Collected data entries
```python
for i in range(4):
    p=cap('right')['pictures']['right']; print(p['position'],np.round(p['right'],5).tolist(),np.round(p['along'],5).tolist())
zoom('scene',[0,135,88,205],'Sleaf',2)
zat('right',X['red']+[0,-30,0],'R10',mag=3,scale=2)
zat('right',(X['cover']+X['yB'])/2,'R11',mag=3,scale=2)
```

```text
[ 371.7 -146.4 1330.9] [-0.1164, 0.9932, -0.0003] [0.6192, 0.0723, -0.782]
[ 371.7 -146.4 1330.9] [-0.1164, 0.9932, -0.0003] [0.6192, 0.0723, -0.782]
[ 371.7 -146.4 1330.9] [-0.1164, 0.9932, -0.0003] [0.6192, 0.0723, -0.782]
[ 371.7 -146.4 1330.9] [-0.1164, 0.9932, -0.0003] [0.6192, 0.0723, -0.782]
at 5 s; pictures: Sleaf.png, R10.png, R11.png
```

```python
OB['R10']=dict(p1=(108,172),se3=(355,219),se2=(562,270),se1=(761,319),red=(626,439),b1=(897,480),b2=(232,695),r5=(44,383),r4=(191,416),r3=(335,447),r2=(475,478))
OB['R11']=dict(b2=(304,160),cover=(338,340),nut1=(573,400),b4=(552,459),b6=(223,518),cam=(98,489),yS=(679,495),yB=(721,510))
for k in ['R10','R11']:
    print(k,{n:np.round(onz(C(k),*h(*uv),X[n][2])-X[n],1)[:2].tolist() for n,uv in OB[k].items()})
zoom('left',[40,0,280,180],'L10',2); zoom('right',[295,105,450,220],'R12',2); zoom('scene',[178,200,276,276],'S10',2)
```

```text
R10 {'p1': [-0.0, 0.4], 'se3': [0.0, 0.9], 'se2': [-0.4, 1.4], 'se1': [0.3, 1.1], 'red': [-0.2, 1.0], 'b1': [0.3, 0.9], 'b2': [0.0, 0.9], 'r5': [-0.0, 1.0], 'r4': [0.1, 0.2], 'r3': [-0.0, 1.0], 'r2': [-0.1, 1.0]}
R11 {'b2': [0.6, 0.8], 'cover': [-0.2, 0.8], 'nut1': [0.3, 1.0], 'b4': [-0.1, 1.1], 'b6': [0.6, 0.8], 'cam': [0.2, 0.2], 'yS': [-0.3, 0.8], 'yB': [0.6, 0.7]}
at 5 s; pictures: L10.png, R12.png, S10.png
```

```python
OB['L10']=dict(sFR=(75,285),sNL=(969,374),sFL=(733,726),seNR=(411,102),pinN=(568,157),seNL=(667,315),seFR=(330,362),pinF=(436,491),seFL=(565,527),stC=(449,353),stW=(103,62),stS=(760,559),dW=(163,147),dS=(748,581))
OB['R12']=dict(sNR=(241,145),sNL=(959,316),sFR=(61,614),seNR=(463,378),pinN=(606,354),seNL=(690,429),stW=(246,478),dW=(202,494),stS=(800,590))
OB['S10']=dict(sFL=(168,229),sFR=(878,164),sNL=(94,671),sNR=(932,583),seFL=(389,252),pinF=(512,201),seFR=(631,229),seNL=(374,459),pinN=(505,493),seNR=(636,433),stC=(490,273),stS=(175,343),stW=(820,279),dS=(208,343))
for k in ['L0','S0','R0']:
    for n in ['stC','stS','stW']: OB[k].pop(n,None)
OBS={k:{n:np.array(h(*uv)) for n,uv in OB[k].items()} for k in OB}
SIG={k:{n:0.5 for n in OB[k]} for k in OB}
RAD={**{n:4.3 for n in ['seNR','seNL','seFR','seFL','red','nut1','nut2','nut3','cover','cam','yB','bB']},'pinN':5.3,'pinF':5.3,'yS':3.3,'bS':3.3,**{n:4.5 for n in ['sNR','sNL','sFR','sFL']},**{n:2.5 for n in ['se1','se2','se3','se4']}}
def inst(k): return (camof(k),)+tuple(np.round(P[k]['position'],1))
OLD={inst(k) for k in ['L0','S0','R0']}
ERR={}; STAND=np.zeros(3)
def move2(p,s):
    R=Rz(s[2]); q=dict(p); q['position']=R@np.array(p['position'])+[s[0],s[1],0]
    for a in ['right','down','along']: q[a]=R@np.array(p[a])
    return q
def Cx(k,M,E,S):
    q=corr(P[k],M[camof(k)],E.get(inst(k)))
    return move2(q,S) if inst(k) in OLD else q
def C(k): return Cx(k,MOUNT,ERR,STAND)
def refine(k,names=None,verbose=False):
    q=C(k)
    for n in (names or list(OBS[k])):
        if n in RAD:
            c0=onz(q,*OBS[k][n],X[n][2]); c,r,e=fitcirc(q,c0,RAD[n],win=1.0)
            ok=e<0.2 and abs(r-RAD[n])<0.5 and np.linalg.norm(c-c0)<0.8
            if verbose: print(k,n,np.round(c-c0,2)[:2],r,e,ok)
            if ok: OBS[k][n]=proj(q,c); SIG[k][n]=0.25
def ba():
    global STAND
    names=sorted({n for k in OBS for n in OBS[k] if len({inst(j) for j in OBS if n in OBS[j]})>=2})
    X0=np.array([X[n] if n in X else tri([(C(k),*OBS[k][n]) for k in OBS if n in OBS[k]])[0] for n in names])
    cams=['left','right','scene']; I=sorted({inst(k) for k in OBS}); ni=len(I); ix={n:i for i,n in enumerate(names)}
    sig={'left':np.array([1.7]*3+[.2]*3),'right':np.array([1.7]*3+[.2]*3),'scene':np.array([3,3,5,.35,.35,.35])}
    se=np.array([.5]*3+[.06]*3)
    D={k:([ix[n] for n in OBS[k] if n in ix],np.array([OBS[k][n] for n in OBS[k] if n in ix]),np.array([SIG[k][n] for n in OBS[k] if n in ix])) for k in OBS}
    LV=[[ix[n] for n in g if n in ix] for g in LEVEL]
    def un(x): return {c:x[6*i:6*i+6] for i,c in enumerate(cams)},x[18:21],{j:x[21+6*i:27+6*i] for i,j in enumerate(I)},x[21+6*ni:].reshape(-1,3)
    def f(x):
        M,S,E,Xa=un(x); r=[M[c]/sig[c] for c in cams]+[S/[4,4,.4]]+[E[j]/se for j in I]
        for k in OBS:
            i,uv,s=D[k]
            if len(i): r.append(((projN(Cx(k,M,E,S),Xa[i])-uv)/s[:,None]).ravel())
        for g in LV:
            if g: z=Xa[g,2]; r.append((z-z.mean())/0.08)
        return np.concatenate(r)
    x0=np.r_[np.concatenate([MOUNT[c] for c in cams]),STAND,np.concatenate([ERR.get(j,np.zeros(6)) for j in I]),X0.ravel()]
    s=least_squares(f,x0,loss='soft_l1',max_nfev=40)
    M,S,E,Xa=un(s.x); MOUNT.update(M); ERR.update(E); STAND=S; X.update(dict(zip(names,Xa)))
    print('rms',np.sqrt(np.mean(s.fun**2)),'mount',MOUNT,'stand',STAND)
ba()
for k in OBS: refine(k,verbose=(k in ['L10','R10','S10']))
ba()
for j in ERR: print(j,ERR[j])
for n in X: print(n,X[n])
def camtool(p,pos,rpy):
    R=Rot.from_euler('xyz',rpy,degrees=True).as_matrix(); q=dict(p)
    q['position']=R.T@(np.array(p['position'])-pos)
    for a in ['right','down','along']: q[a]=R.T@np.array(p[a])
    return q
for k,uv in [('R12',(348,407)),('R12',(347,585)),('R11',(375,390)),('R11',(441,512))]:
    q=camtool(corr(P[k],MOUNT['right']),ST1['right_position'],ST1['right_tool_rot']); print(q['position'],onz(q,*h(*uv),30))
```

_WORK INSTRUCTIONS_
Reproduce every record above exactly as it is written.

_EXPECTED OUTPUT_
```python
for i in range(4):
    p=cap('right')['pictures']['right']; print(p['position'],np.round(p['right'],5).tolist(),np.round(p['along'],5).tolist())
zoom('scene',[0,135,88,205],'Sleaf',2)
zat('right',X['red']+[0,-30,0],'R10',mag=3,scale=2)
zat('right',(X['cover']+X['yB'])/2,'R11',mag=3,scale=2)
```

```text
[ 371.7 -146.4 1330.9] [-0.1164, 0.9932, -0.0003] [0.6192, 0.0723, -0.782]
[ 371.7 -146.4 1330.9] [-0.1164, 0.9932, -0.0003] [0.6192, 0.0723, -0.782]
[ 371.7 -146.4 1330.9] [-0.1164, 0.9932, -0.0003] [0.6192, 0.0723, -0.782]
[ 371.7 -146.4 1330.9] [-0.1164, 0.9932, -0.0003] [0.6192, 0.0723, -0.782]
at 5 s; pictures: Sleaf.png, R10.png, R11.png
```

```python
OB['R10']=dict(p1=(108,172),se3=(355,219),se2=(562,270),se1=(761,319),red=(626,439),b1=(897,480),b2=(232,695),r5=(44,383),r4=(191,416),r3=(335,447),r2=(475,478))
OB['R11']=dict(b2=(304,160),cover=(338,340),nut1=(573,400),b4=(552,459),b6=(223,518),cam=(98,489),yS=(679,495),yB=(721,510))
for k in ['R10','R11']:
    print(k,{n:np.round(onz(C(k),*h(*uv),X[n][2])-X[n],1)[:2].tolist() for n,uv in OB[k].items()})
zoom('left',[40,0,280,180],'L10',2); zoom('right',[295,105,450,220],'R12',2); zoom('scene',[178,200,276,276],'S10',2)
```

```text
R10 {'p1': [-0.0, 0.4], 'se3': [0.0, 0.9], 'se2': [-0.4, 1.4], 'se1': [0.3, 1.1], 'red': [-0.2, 1.0], 'b1': [0.3, 0.9], 'b2': [0.0, 0.9], 'r5': [-0.0, 1.0], 'r4': [0.1, 0.2], 'r3': [-0.0, 1.0], 'r2': [-0.1, 1.0]}
R11 {'b2': [0.6, 0.8], 'cover': [-0.2, 0.8], 'nut1': [0.3, 1.0], 'b4': [-0.1, 1.1], 'b6': [0.6, 0.8], 'cam': [0.2, 0.2], 'yS': [-0.3, 0.8], 'yB': [0.6, 0.7]}
at 5 s; pictures: L10.png, R12.png, S10.png
```

```python
OB['L10']=dict(sFR=(75,285),sNL=(969,374),sFL=(733,726),seNR=(411,102),pinN=(568,157),seNL=(667,315),seFR=(330,362),pinF=(436,491),seFL=(565,527),stC=(449,353),stW=(103,62),stS=(760,559),dW=(163,147),dS=(748,581))
OB['R12']=dict(sNR=(241,145),sNL=(959,316),sFR=(61,614),seNR=(463,378),pinN=(606,354),seNL=(690,429),stW=(246,478),dW=(202,494),stS=(800,590))
OB['S10']=dict(sFL=(168,229),sFR=(878,164),sNL=(94,671),sNR=(932,583),seFL=(389,252),pinF=(512,201),seFR=(631,229),seNL=(374,459),pinN=(505,493),seNR=(636,433),stC=(490,273),stS=(175,343),stW=(820,279),dS=(208,343))
for k in ['L0','S0','R0']:
    for n in ['stC','stS','stW']: OB[k].pop(n,None)
OBS={k:{n:np.array(h(*uv)) for n,uv in OB[k].items()} for k in OB}
SIG={k:{n:0.5 for n in OB[k]} for k in OB}
RAD={**{n:4.3 for n in ['seNR','seNL','seFR','seFL','red','nut1','nut2','nut3','cover','cam','yB','bB']},'pinN':5.3,'pinF':5.3,'yS':3.3,'bS':3.3,**{n:4.5 for n in ['sNR','sNL','sFR','sFL']},**{n:2.5 for n in ['se1','se2','se3','se4']}}
def inst(k): return (camof(k),)+tuple(np.round(P[k]['position'],1))
OLD={inst(k) for k in ['L0','S0','R0']}
ERR={}; STAND=np.zeros(3)
def move2(p,s):
    R=Rz(s[2]); q=dict(p); q['position']=R@np.array(p['position'])+[s[0],s[1],0]
    for a in ['right','down','along']: q[a]=R@np.array(p[a])
    return q
def Cx(k,M,E,S):
    q=corr(P[k],M[camof(k)],E.get(inst(k)))
    return move2(q,S) if inst(k) in OLD else q
def C(k): return Cx(k,MOUNT,ERR,STAND)
def refine(k,names=None,verbose=False):
    q=C(k)
    for n in (names or list(OBS[k])):
        if n in RAD:
            c0=onz(q,*OBS[k][n],X[n][2]); c,r,e=fitcirc(q,c0,RAD[n],win=1.0)
            ok=e<0.2 and abs(r-RAD[n])<0.5 and np.linalg.norm(c-c0)<0.8
            if verbose: print(k,n,np.round(c-c0,2)[:2],r,e,ok)
            if ok: OBS[k][n]=proj(q,c); SIG[k][n]=0.25
def ba():
    global STAND
    names=sorted({n for k in OBS for n in OBS[k] if len({inst(j) for j in OBS if n in OBS[j]})>=2})
    X0=np.array([X[n] if n in X else tri([(C(k),*OBS[k][n]) for k in OBS if n in OBS[k]])[0] for n in names])
    cams=['left','right','scene']; I=sorted({inst(k) for k in OBS}); ni=len(I); ix={n:i for i,n in enumerate(names)}
    sig={'left':np.array([1.7]*3+[.2]*3),'right':np.array([1.7]*3+[.2]*3),'scene':np.array([3,3,5,.35,.35,.35])}
    se=np.array([.5]*3+[.06]*3)
    D={k:([ix[n] for n in OBS[k] if n in ix],np.array([OBS[k][n] for n in OBS[k] if n in ix]),np.array([SIG[k][n] for n in OBS[k] if n in ix])) for k in OBS}
    LV=[[ix[n] for n in g if n in ix] for g in LEVEL]
    def un(x): return {c:x[6*i:6*i+6] for i,c in enumerate(cams)},x[18:21],{j:x[21+6*i:27+6*i] for i,j in enumerate(I)},x[21+6*ni:].reshape(-1,3)
    def f(x):
        M,S,E,Xa=un(x); r=[M[c]/sig[c] for c in cams]+[S/[4,4,.4]]+[E[j]/se for j in I]
        for k in OBS:
            i,uv,s=D[k]
            if len(i): r.append(((projN(Cx(k,M,E,S),Xa[i])-uv)/s[:,None]).ravel())
        for g in LV:
            if g: z=Xa[g,2]; r.append((z-z.mean())/0.08)
        return np.concatenate(r)
    x0=np.r_[np.concatenate([MOUNT[c] for c in cams]),STAND,np.concatenate([ERR.get(j,np.zeros(6)) for j in I]),X0.ravel()]
    s=least_squares(f,x0,loss='soft_l1',max_nfev=40)
    M,S,E,Xa=un(s.x); MOUNT.update(M); ERR.update(E); STAND=S; X.update(dict(zip(names,Xa)))
    print('rms',np.sqrt(np.mean(s.fun**2)),'mount',MOUNT,'stand',STAND)
ba()
for k in OBS: refine(k,verbose=(k in ['L10','R10','S10']))
ba()
for j in ERR: print(j,ERR[j])
for n in X: print(n,X[n])
def camtool(p,pos,rpy):
    R=Rot.from_euler('xyz',rpy,degrees=True).as_matrix(); q=dict(p)
    q['position']=R.T@(np.array(p['position'])-pos)
    for a in ['right','down','along']: q[a]=R.T@np.array(p[a])
    return q
for k,uv in [('R12',(348,407)),('R12',(347,585)),('R11',(375,390)),('R11',(441,512))]:
    q=camtool(corr(P[k],MOUNT['right']),ST1['right_position'],ST1['right_tool_rot']); print(q['position'],onz(q,*h(*uv),30))
```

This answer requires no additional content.